Спустя несколько дней, сидя на стуле на верхней лестничной площадке, Питер замечает за калиткой две морды. Старые знакомые псины. Одо, полеживающий рядом с Питером на верху стенки лестничной площадки, приподнимается на локте. Он тоже примечает собак. Одо мигом спускается во двор и кидается открывать калитку. Собаки отскакивают в сторону. Он тихонько погукивает и низко припадает к земле. В конце концов псины заходят во двор. Одо радуется. Когда под отрывистые гукания и завывания расстояние между шимпанзе и собаками мало-помалу сокращается, Одо запускает свою ручищу в шерсть на спине самой крупной псины – черной дворняги. И принимается ее обыскивать. Питер подозревает, что в шерсти обеих псин можно много чего отыскать: ведь всю свою жизнь они болтаются на улице. Черная псина вжимается в землю всем телом: она хоть и нервничает, но смиряется со своим положением, – а Одо знай себе старается: усердствует сторожко, начиная с основания хвоста.

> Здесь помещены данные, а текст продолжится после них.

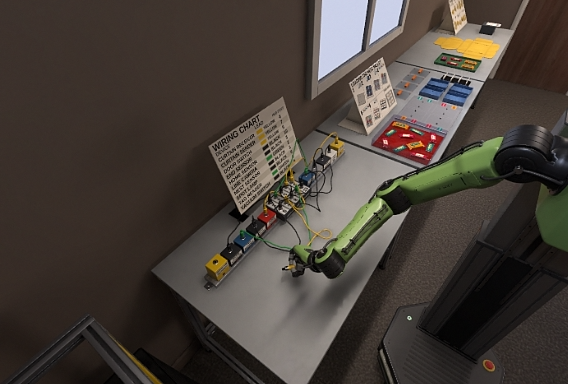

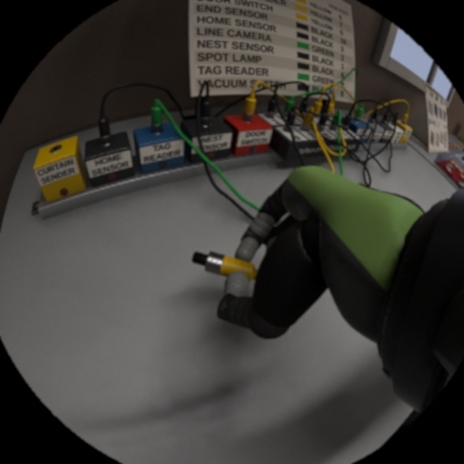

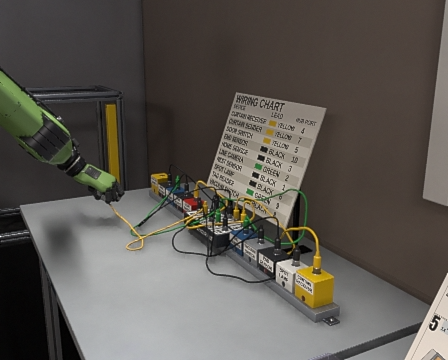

Питер заходит в дом. И через несколько минут, снова выглянув во двор – на сей раз из кухонного окна, видит, как псина уже перевернулась навзничь и теперь подставляет брюхо. Одо, чуть приподнявшись, стоит над нею, при этом шерсть у него торчит дыбом, зубы ощерены, зажатая в кулак рука нависает над собачьим брюхом. Псина поскуливает и не сводит глаз с шерстистой руки. Питер встревожен. Одо, кажется, напуган. Что происходит? Всего-то мгновение назад Одо своими стараниями и дружеским обхождением утихомирил беспокойную псину. Вот она валяется на спине, выставив наружу свою мягкую нижнюю сторону, как бы показывая обезьяне всем своим видом, что ей так страшно, что она даже не смеет защищать свою жизнь. Питер переходит к окну в гостиной. Что же делать? Как быть? Он видит, как Одо потрошит воющую псину. Независимо от того, что чувствует псина, что скажут деревенские? Одно дело – визжать без умолку, бить чашки и лазать по крышам и совсем другое – потрошить собаку. Деревенские псы – это вам не изнеженные американские домашние собачонки, хотя и у них есть хозяева, которые скармливают им объедки и по случаю приглядывают за ними. Перейдя ко второму окну в гостиной, он видит, как псина дергает вскинутыми кверху задними лапами, в то время как ее саму корчит в судорогах на земле. Он бросается к двери и выскакивает на лестничную площадку с застывшим в горле окриком. Его взгляд привлекает нечто. Картина меняется. Он опускает простертую руку. Одо щекочет псину. Та вся трясется, радуясь по-своему – по-собачьи, а обезьяна меж тем широко улыбается.
После этого собак приходит все больше. В конце концов их собирается целая стая, числом не меньше дюжины. Питер никогда их не прикармливает; и все же каждое утро они прокрадываются во двор и тихонько ждут, не смея ни повыть, ни поскулить. Как только в окне или на лестничной площадке появляется Одо, они приходят в восторг и вместе с тем, как ни странно, успокаиваются. Иногда Одо составляет им компанию, а иной раз даже не замечает. Внимание с его стороны заставляет их остаться, а пренебрежение вынуждает убраться прочь, но лишь для того, чтобы на другое утро объявиться снова с выражением надежды на мордах.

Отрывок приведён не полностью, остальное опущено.